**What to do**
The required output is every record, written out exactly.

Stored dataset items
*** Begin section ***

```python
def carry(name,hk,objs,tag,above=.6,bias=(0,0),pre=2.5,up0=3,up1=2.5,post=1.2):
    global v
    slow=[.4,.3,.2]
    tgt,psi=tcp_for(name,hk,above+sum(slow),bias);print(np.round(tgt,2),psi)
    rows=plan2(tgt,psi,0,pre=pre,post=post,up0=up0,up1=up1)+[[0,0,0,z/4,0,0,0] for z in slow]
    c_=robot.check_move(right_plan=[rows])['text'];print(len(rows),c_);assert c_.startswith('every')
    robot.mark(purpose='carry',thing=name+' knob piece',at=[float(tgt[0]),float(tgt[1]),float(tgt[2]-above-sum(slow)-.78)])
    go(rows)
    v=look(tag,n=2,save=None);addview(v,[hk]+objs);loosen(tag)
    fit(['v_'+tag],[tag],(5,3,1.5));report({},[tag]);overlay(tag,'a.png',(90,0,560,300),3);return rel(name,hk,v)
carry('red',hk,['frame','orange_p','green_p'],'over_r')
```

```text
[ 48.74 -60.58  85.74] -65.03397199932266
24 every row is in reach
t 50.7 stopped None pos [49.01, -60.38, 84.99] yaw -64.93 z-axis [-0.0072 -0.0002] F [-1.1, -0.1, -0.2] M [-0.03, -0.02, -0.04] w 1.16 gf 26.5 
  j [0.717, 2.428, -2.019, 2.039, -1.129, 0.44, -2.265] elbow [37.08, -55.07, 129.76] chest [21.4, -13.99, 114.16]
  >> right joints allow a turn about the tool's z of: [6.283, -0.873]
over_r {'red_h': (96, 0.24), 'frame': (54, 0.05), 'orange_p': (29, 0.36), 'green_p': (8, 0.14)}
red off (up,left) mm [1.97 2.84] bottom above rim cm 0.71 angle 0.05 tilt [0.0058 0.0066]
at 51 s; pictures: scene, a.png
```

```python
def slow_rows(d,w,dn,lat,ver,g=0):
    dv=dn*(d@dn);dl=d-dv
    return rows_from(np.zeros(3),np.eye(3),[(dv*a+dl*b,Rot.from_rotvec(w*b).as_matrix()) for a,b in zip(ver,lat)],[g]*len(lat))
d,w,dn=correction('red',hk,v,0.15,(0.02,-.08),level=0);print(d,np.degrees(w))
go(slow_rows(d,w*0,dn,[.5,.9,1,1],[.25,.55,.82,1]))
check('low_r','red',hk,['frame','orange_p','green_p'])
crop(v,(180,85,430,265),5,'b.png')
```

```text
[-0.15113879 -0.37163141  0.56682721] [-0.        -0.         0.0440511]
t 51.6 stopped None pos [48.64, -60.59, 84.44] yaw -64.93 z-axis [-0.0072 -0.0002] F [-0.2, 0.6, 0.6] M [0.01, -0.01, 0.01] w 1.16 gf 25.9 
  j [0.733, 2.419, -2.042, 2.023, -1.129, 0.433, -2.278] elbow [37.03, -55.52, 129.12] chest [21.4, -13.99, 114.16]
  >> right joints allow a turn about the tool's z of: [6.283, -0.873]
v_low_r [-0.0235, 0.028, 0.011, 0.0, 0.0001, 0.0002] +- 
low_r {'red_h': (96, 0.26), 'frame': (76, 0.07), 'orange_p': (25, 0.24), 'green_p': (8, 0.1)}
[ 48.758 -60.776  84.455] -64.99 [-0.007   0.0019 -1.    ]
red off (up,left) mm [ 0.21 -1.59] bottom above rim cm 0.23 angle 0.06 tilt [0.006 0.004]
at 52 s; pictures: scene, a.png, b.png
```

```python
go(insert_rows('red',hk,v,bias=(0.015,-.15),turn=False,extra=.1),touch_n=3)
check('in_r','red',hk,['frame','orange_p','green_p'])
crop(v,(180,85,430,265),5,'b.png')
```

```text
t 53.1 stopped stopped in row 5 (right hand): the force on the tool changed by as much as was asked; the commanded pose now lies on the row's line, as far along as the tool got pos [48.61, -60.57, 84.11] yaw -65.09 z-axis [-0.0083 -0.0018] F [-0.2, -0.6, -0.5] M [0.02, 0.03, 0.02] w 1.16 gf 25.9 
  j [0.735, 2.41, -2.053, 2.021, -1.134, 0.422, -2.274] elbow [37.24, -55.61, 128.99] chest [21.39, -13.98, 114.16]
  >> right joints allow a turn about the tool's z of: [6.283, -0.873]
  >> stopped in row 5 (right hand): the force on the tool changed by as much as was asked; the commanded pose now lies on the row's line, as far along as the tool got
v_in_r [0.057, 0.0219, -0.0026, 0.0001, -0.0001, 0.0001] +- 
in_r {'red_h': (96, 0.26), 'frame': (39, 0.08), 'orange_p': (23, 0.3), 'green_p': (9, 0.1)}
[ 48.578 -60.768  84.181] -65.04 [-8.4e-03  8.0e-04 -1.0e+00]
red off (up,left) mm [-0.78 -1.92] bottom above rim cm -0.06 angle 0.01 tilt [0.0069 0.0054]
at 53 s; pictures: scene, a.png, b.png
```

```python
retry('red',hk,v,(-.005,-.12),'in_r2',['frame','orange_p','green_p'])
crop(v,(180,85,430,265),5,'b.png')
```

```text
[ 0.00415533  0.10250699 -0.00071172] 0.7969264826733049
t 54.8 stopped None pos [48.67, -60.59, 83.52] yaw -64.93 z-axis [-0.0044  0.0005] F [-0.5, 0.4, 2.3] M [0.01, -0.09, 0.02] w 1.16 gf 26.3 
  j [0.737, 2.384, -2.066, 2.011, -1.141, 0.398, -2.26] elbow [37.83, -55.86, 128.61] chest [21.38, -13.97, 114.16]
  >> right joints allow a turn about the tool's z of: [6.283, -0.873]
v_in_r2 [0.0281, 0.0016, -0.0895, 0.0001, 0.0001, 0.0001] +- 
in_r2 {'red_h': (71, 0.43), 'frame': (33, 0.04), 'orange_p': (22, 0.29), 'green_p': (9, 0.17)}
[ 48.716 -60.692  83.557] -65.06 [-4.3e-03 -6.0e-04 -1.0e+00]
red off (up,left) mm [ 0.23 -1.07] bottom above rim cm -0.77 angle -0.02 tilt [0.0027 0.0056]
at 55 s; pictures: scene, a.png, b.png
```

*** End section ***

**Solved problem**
```python
def carry(name,hk,objs,tag,above=.6,bias=(0,0),pre=2.5,up0=3,up1=2.5,post=1.2):
    global v
    slow=[.4,.3,.2]
    tgt,psi=tcp_for(name,hk,above+sum(slow),bias);print(np.round(tgt,2),psi)
    rows=plan2(tgt,psi,0,pre=pre,post=post,up0=up0,up1=up1)+[[0,0,0,z/4,0,0,0] for z in slow]
    c_=robot.check_move(right_plan=[rows])['text'];print(len(rows),c_);assert c_.startswith('every')
    robot.mark(purpose='carry',thing=name+' knob piece',at=[float(tgt[0]),float(tgt[1]),float(tgt[2]-above-sum(slow)-.78)])
    go(rows)
    v=look(tag,n=2,save=None);addview(v,[hk]+objs);loosen(tag)
    fit(['v_'+tag],[tag],(5,3,1.5));report({},[tag]);overlay(tag,'a.png',(90,0,560,300),3);return rel(name,hk,v)
carry('red',hk,['frame','orange_p','green_p'],'over_r')
```

```text
[ 48.74 -60.58  85.74] -65.03397199932266
24 every row is in reach
t 50.7 stopped None pos [49.01, -60.38, 84.99] yaw -64.93 z-axis [-0.0072 -0.0002] F [-1.1, -0.1, -0.2] M [-0.03, -0.02, -0.04] w 1.16 gf 26.5 
  j [0.717, 2.428, -2.019, 2.039, -1.129, 0.44, -2.265] elbow [37.08, -55.07, 129.76] chest [21.4, -13.99, 114.16]
  >> right joints allow a turn about the tool's z of: [6.283, -0.873]
over_r {'red_h': (96, 0.24), 'frame': (54, 0.05), 'orange_p': (29, 0.36), 'green_p': (8, 0.14)}
red off (up,left) mm [1.97 2.84] bottom above rim cm 0.71 angle 0.05 tilt [0.0058 0.0066]
at 51 s; pictures: scene, a.png
```

```python
def slow_rows(d,w,dn,lat,ver,g=0):
    dv=dn*(d@dn);dl=d-dv
    return rows_from(np.zeros(3),np.eye(3),[(dv*a+dl*b,Rot.from_rotvec(w*b).as_matrix()) for a,b in zip(ver,lat)],[g]*len(lat))
d,w,dn=correction('red',hk,v,0.15,(0.02,-.08),level=0);print(d,np.degrees(w))
go(slow_rows(d,w*0,dn,[.5,.9,1,1],[.25,.55,.82,1]))
check('low_r','red',hk,['frame','orange_p','green_p'])
crop(v,(180,85,430,265),5,'b.png')
```

```text
[-0.15113879 -0.37163141  0.56682721] [-0.        -0.         0.0440511]
t 51.6 stopped None pos [48.64, -60.59, 84.44] yaw -64.93 z-axis [-0.0072 -0.0002] F [-0.2, 0.6, 0.6] M [0.01, -0.01, 0.01] w 1.16 gf 25.9 
  j [0.733, 2.419, -2.042, 2.023, -1.129, 0.433, -2.278] elbow [37.03, -55.52, 129.12] chest [21.4, -13.99, 114.16]
  >> right joints allow a turn about the tool's z of: [6.283, -0.873]
v_low_r [-0.0235, 0.028, 0.011, 0.0, 0.0001, 0.0002] +- 
low_r {'red_h': (96, 0.26), 'frame': (76, 0.07), 'orange_p': (25, 0.24), 'green_p': (8, 0.1)}
[ 48.758 -60.776  84.455] -64.99 [-0.007   0.0019 -1.    ]
red off (up,left) mm [ 0.21 -1.59] bottom above rim cm 0.23 angle 0.06 tilt [0.006 0.004]
at 52 s; pictures: scene, a.png, b.png
```

```python
go(insert_rows('red',hk,v,bias=(0.015,-.15),turn=False,extra=.1),touch_n=3)
check('in_r','red',hk,['frame','orange_p','green_p'])
crop(v,(180,85,430,265),5,'b.png')
```

```text
t 53.1 stopped stopped in row 5 (right hand): the force on the tool changed by as much as was asked; the commanded pose now lies on the row's line, as far along as the tool got pos [48.61, -60.57, 84.11] yaw -65.09 z-axis [-0.0083 -0.0018] F [-0.2, -0.6, -0.5] M [0.02, 0.03, 0.02] w 1.16 gf 25.9 
  j [0.735, 2.41, -2.053, 2.021, -1.134, 0.422, -2.274] elbow [37.24, -55.61, 128.99] chest [21.39, -13.98, 114.16]
  >> right joints allow a turn about the tool's z of: [6.283, -0.873]
  >> stopped in row 5 (right hand): the force on the tool changed by as much as was asked; the commanded pose now lies on the row's line, as far along as the tool got
v_in_r [0.057, 0.0219, -0.0026, 0.0001, -0.0001, 0.0001] +- 
in_r {'red_h': (96, 0.26), 'frame': (39, 0.08), 'orange_p': (23, 0.3), 'green_p': (9, 0.1)}
[ 48.578 -60.768  84.181] -65.04 [-8.4e-03  8.0e-04 -1.0e+00]
red off (up,left) mm [-0.78 -1.92] bottom above rim cm -0.06 angle 0.01 tilt [0.0069 0.0054]
at 53 s; pictures: scene, a.png, b.png
```

```python
retry('red',hk,v,(-.005,-.12),'in_r2',['frame','orange_p','green_p'])
crop(v,(180,85,430,265),5,'b.png')
```

```text
[ 0.00415533  0.10250699 -0.00071172] 0.7969264826733049
t 54.8 stopped None pos [48.67, -60.59, 83.52] yaw -64.93 z-axis [-0.0044  0.0005] F [-0.5, 0.4, 2.3] M [0.01, -0.09, 0.02] w 1.16 gf 26.3 
  j [0.737, 2.384, -2.066, 2.011, -1.141, 0.398, -2.26] elbow [37.83, -55.86, 128.61] chest [21.38, -13.97, 114.16]
  >> right joints allow a turn about the tool's z of: [6.283, -0.873]
v_in_r2 [0.0281, 0.0016, -0.0895, 0.0001, 0.0001, 0.0001] +- 
in_r2 {'red_h': (71, 0.43), 'frame': (33, 0.04), 'orange_p': (22, 0.29), 'green_p': (9, 0.17)}
[ 48.716 -60.692  83.557] -65.06 [-4.3e-03 -6.0e-04 -1.0e+00]
red off (up,left) mm [ 0.23 -1.07] bottom above rim cm -0.77 angle -0.02 tilt [0.0027 0.0056]
at 55 s; pictures: scene, a.png, b.png
```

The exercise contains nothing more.